The Creativity Awards, the top arts award at the university, recognizes the outstanding achievement of 10 student artists across the disciplines of art + design, creative writing, dance, music, and theatre.
The students who received awards this year include:
- art + design
- Jacob Gray, of Peabody, an art + design major
- Miles Smith, of South Windsor, CT, an art + design major
- Creative Writing
- Olivia Heenan, of Plymouth, a combined English and secondary education major
- Sara Desrocher, of Danvers, an English major
- Dance
- Aiden Jones, of Shrewsbury, a dual dance and elementary education major
- Mackenzie Trainor, of Methuen, a dance major
- Music
- Abrianna Madden, of Salem, a music major
- Paul O’Brien, of Bellingham, a music major
- Theatre
- Alecia DiCicco, of Quincy, a technical theatre major
- Ian Tomarakos, of Medway, a theatre performance major
Student award recipients are chosen by the faculty in their respective disciplines for their outstanding achievements in their creative discipline, as well as their contributions to their departments as a whole. Ten students are chosen annually across the disciplines of art + design, creative writing, dance, music and theatre.
In addition, the evening honored The Floor Lords, Boston’s multi-generational breakdancing crew, as this year’s recipient of the Lifetime Achievement in the Arts Award.
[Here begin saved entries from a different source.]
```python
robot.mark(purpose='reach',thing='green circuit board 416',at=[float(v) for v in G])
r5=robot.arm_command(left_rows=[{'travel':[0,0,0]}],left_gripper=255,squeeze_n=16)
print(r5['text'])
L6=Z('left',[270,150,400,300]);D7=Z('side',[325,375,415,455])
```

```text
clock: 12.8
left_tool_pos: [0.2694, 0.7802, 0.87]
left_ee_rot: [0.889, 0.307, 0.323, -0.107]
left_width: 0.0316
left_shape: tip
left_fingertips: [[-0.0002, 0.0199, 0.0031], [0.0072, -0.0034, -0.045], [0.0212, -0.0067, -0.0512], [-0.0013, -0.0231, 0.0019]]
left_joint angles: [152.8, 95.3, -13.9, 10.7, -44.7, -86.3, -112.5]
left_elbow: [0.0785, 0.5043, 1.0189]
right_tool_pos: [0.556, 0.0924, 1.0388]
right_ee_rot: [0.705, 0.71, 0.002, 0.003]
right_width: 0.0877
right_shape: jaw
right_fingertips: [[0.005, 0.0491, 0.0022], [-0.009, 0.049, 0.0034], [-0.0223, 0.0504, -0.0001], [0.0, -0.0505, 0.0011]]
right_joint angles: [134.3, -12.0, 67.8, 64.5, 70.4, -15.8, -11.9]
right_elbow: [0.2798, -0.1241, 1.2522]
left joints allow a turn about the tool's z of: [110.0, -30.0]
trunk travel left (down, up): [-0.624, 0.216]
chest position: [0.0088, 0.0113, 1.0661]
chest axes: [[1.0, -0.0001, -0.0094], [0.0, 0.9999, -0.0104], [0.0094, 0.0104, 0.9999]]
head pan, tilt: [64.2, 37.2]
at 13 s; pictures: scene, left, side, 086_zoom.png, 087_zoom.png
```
The Floor Lords, first formed in 1981, are foundationally responsible for moving hip hop culture forward in Boston and beyond.
“Several things are considered when selecting the Lifetime Achievement Award recipient,” said Karen Gahagan, director of the Center for Creative and Performing Arts. “These include how the honoree has created transformational change in their creative field, created opportunities for other artists, and how they have had a broader impact through education, advocacy and/or community building work. The Floor Lords have been doing all of this for over 40 years through live performance, community outreach and youth education in Greater Boston and around the globe.”
In accepting the award, Floor Lords co-founder and b-boy Mike “Mad Mike” Daugherty said the honor was “unforeseen to a group of kids that were just outside having fun. But 44 years later, we’re still going.”
Mad Mike continued, explaining that everybody has a dream to chase—and dreams only become realities through action.
“No matter how simple, crazy, or outlandish—from selling peanut butter on pancakes to building a flying bicycle—a vision is only that until you allow yourself to take the first step, to bring it into fruition,” Mad Mike said. “No matter how crazy it seems, if you’re passionate about it, just go for it.
“Just do it,” he concluded, “because 44 years later, you could be up here like this. Who knows?”